В небе печально курлыкали улетающие на юг журавли. К. Р. набросил на плечи шинель и вышел на балкон. Все, что увидел он и о чем подумал в это время, он описал в тот же день в стихотворении, которое мы здесь и приводим, заканчивая им весь наш рассказ о милых и навсегда сохранившихся в памяти детей К. Р. и его самого Прысках.
ОСТАТКИ РАЯ
(рассказ из жизни преподобного Варсонофия Оптинского [5] )
В бедных домах Казани хорошо знали полковника Павла Ивановича Плиханкова и его денщика, солдата Александра.
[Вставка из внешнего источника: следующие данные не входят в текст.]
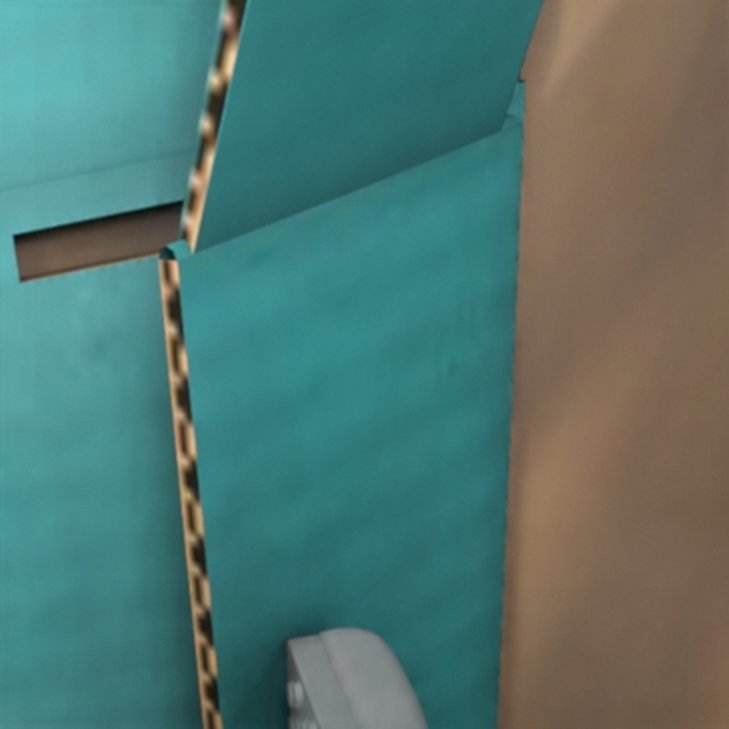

Вот 14 мая 1889 года, накануне праздника Вознесения Господня, перед всенощной, отправились они на окраинные улицы города. Павел Иванович в белом кителе и фуражке с белым верхом, худощавый, стройный, с седеющей бородкой и внимательными, немного грустными глазами. Александр нес на плече довольно тяжелую котомку. Сдвинув бескозырку на затылок, он поспевал за полковником немного позади, вразвалку, так как отвык уже в денщиках от строевого шага.
5
Преп. Варсонофий (1845–1913); в миру Павел Иванович Плиханков. – Сост.
У одного невзрачного, с пятнами облупившейся штукатурки дома они остановились, огляделись. Потом спустились по нескольким ступенькам к дверям полуподвального жилья. Постучались… В большой комнате с низким потолком сумрачно: два окна, лишь на треть выглядывая из-под земли, давали мало света. В углу перед иконами теплилась лампадка. Вошедшие помолились. Их встретила хозяйка, еще молодая женщина, и десятилетний сын ее Митя. Хозяина не было – он подрабатывал на волжских пристанях где-то под Нижним. Женщина зарабатывала на жизнь стиркой белья. Митя же, благодаря Павлу Ивановичу, учился у одного иеродиакона Иоанно-Предтеченского монастыря церковнославянскому чтению, – он хотел стать чтецом в храме.
– Митя, – сказал Павел Иванович, – завтра праздник, и у нас, как прошлым летом, будет лесной пир. С нами будет один монах. Оповести наших друзей, чтобы завтра после службы собрались у моста через Казанку.
– Я мигом, Павел Иванович! – говорит Митя. – Кого звать-то? Павел Иванович на минуту задумывается.
– Федюшу Прохора, трех сестричек Зотовых… Матвея хроменького… Танюшу – он назвал еще несколько имен. – Если кто еще попросится, то не зови совсем маленьких, им тяжело будет, далеко идти. Таких, что старше тебя, тоже не надо, это уж по другим соображениям.
Мите не нужно было долго объяснять все это: в прошлое лето на четырех таких «лесных пирах» побывал. Там дети хорошо друг друга узнали, сдружились. Он хлопнул дверью и исчез. Денщик Александр в это время беседовал с хозяйкой, спрашивал, какие есть неотложные нужды.
– Хорошо, передам, – кивал он головой на ее слова. – А пока вот небольшой гостинчик к празднику.
Он вынул из сумки несколько коробочек и кульков и положил на стол. Смущенная женщина поклонилась и перекрестилась, говоря:
– Спаси вас Господи… Дай Бог здоровья!
Потом Павел Иванович и его денщик навестили еще несколько бедных семей. Вернувшись домой, выпили наскоро чаю и отправились ко всенощной.
Погода в день Вознесения Господня была прекрасная – теплая, солнечная, благоуханная… Павел Иванович вышел после обедни из собора Иоанно-Предтеченского монастыря, где он всегда стоял у раки с мощами святители Варсонофия, и пошел через кремль к реке. Весело звучал праздничный колокольный звон. У моста он увидел Митю и нескольких мальчиков.